Hablamos sobre la magnificencia del edificio, al que el conferenciante
americano no dejaba de alabar. Los asistentes ya iban tomando asiento
en el amplio paraninfo, en los cuatro ángulos del salón holgaban otras
tantas esculturas de mármol blanco de Damià Campeny. Himeneo, La fe
conyugal, Diana cazadora y Paris, contemplaban a los asistentes desde
sus pedestales cilíndricos. Entramos, el presidente de la Cámara y míster
Backster subieron a la tarima donde se encontraba la mesa. Me quedé con
el empleado regordete en una de las primeras filas. El guardaespaldas del
orador observaba desde una posición cercana a la mesa de presidencia.

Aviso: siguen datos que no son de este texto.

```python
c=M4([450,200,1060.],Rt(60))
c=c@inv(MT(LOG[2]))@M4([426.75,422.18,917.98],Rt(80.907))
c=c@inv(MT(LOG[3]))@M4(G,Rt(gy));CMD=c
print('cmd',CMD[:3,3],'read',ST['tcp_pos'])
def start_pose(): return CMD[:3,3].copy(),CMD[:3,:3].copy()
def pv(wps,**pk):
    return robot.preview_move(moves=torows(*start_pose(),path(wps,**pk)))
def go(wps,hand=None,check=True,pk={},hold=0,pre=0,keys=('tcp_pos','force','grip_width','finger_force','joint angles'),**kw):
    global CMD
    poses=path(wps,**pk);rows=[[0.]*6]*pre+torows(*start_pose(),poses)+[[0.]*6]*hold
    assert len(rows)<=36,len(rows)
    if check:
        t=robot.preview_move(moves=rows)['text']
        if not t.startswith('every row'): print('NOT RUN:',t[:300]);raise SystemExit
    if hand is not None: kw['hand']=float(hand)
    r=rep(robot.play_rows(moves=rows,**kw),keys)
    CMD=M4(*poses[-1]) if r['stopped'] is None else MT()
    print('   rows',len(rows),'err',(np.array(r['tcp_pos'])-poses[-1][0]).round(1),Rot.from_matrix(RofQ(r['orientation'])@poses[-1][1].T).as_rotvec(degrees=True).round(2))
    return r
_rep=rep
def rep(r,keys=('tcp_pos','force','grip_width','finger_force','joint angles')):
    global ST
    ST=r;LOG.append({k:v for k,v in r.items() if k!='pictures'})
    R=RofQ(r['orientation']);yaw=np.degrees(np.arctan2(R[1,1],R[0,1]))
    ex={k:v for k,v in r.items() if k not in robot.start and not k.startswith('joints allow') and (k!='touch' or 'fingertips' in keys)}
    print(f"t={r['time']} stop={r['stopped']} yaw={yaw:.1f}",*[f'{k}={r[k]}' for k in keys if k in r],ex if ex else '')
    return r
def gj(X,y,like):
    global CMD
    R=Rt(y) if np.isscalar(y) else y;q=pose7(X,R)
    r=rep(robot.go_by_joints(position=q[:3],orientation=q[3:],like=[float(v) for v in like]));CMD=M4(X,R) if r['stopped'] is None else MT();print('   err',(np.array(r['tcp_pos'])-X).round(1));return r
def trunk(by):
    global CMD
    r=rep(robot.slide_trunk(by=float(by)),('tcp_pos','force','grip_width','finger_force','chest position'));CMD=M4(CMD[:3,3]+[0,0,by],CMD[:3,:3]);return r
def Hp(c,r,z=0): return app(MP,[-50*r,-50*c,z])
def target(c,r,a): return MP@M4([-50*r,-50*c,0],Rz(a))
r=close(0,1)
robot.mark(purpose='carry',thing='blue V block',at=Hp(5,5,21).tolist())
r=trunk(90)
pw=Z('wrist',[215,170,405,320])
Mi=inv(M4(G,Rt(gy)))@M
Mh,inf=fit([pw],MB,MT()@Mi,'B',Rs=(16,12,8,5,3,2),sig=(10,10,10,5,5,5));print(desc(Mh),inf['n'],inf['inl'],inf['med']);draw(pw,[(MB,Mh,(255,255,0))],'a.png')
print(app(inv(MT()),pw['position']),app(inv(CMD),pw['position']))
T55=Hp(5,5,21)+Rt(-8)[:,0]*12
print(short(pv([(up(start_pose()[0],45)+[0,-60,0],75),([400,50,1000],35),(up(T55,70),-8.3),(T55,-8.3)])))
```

Textos de la novela: Los infinitos nombres del diablo.

Paris de Damià Campeny
La fidelidad conyugal o El amor. Damià Campeny

Himeneo. DamiàCampeny

Diana cazadora. Damià Campeny

Las fotos de las esculturas de Damià Campeny son de la página web de la Llotja.


Fue una interesante conferencia, el público se marchó comentando lo
escuchado. Como toda teoría, tenía sus defensores y sus detractores. No

pude abandonar el palacio sin admirar la escultura de Lucrecia, también
obra de Damià. Era magnífica en todos sus aspectos. La representaba recostada

en una silla de marfil como las de los ediles romanos. El vestido,
parcialmente desgarrado, dejaba al descubierto los brazos, el cuello y el
seno derecho de la patricia romana.
Algo alejado está el estilete con el
que se ha causado la muerte para defender su honor
.

Textos de la novela: Los infinitos nombres del diablo.